Secrets, Shame, and Sorrow Part 3

 

I was always looking for someone to love me enough to fix the hole in my soul that perpetually blocked happiness and success. Instead of love, I attracted what I was familiar with and ended up marrying men like my father.  I became even more damaged and lonely. The hurts that I carried came from others so it was only natural to believe that the solutions could only come from someone taught to heal such wounds. I was in a therapist’s office staring at a poster of a whale’s tail arching upwards from an ocean splattered with the colors of a setting sun.

“How did you live through all of that?…I mean where did you find the strength to continue with so much horror around you?…Why didn’t you just give up?” She was studying my face with academic curiosity and puzzlement.”

My mind was instantly flooded with memories of the countless nights where I knew that I could not live one more moment with my pain. Pain that came from feeling so worthless and repulsive that I sometimes had to will myself to breathe. Pain that came from the agony of looking into the faces of so many people and not finding a single shred of humanity looking back at me. My body simply wanted to die all on its own in order to erase the unbearable images of those faces. But I always waited. I waited for that first light of day to leave me exhausted enough to sleep.

“I did try to kill myself a couple o’ times.” I felt my mouth twist into a smile about an experience never shared before. “I ate a bottle of aspirin once and washed it down with a bottle of white wine. Vomited blood all night…didn’t die.”

She continued to study my face as if I had given an incorrect answer. So I relented and told her the silly secret to my endurance.

“I guess what really saved me was this funny belief that if I died…then the very next day would have been the best ever…and I would miss it.”

She still didn’t seem to approve of my answer even though she went on to a different topic. That’s because she didn’t know my longing for one perfect, happy fairytale day! I had always felt that that day was slightly beyond one more sleepless troubled night. A miracle would be waiting! I just had to hold on one more night.

I had lots of those nights and only promises of that day. But I still held on.

I was in another office years ago with a wonderful local church leader. I shared my tears over the troubled past that I was fighting hard to be free from, and he listened just as he had before. He noted my discouragement and tenderly made promises just as he had before. He tried to lift me up by telling me lovely things just as he had before. Then he suddenly became a lost, lonely little boy, confused and sad and introspective. “I had something like that happen to me too…not as bad, but it was every night. I cried from the pain, but he wouldn’t stop.” He was obviously accustomed to his own buried secret hurts. As he gazed listlessly at the wall,  there was a tired, worn-out acceptance flooding the air that said it was just the way things were and nothing could ever be changed. He played listlessly with a pen and then the fabric on the sleeve of his suit jacket. “It was my father too. I guess that’s what makes it so hard to deal with.”

There was silence while I tried to digest the reality of what he had shared. I, who had suffered so much sexual abuse, had no idea how to comfort him. And so we sat in that silence. Two broken children quietly sitting in the ashes of our childhood. I went on to dream of my perfect fairytale day, and he committed suicide.

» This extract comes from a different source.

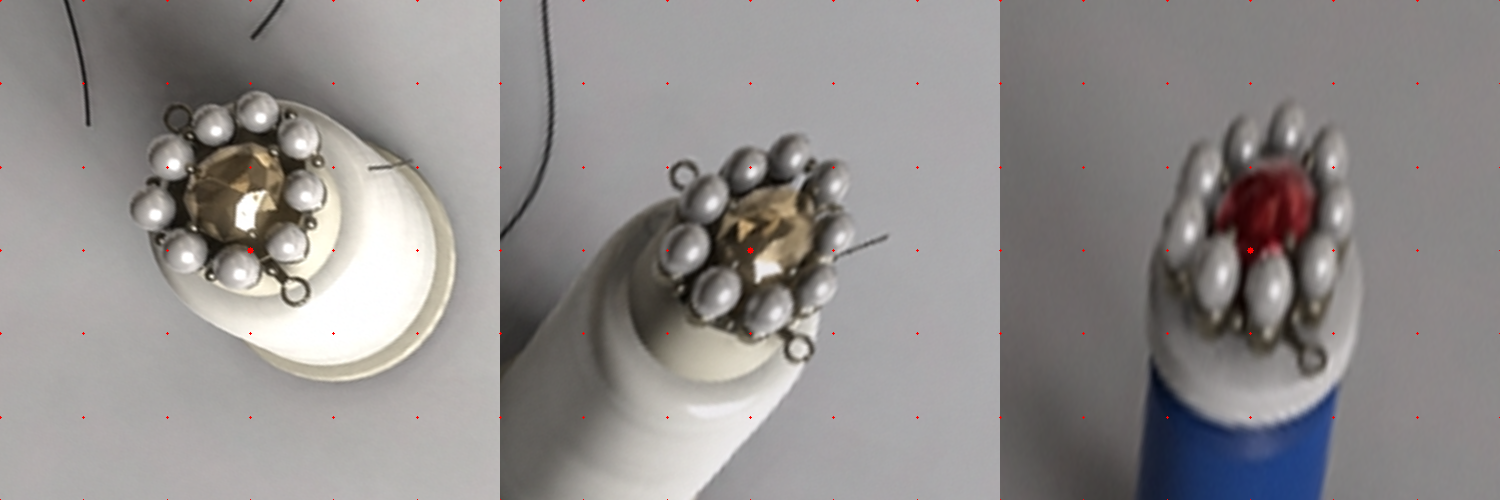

It’s hard to describe the dimensions of a wound that society has historically refused to acknowledge. In the past, sexual abuse was mostly grist for jokes and sordid stories. We were told to “Just get it behind you, and move on with your life!” But there was no life. Only a large gaping wound where a life should have been. With time, I have tried to define that wound. It is as if there is an inner cathedral in each one of us. A sacred, golden cathedral of light. It’s so sacred that it holds secrets to all that is divine within us. It has an alter that declares our divine, eternal worth. There are candles carefully placed around paintings and mirrors and gorgeous hand carved woodwork. It’s warm with peace and safety, and time is pulled out on a ribbon of forever with a knowing placed there with angel kisses and God’s own loving hand. And then, it’s all gone. Left in chaotic rubble. The golden beauty of it has been slashed and torn and burned. It’s no longer sacred, and it no longer has any safety or peace.

Healing begins with accepting the loss of the innocent child we once were. That child is gone and so is the adult we would have been. We might always be homesick for what was and could have been, but we still courageously walk into the rubble in spite of the pain to pick up a painting…and a candlestick, and a broken piece of a mirror. Those who vandalized will not be back to pick up a single nail. It’s up to us to make it beautiful again. The love that spontaneously rested there before can only be called back after we have taken one of those broken mirror pieces and gazed into it long enough to feel God’s love reflected back. That love is what is needed to make it sacred once more.

I heard one man grumble about the girls he had raped. “They just want to play the victim!”

We are not being “poor sports.” We are not “playing the victim.” We are not lying. We are not “looking for attention.” We are trying to describe an indescribable injury that has permanently altered us and destroyed the quality of our lives. We want to make sense out of the senseless. And we want to find that perfect, happy fairytale day.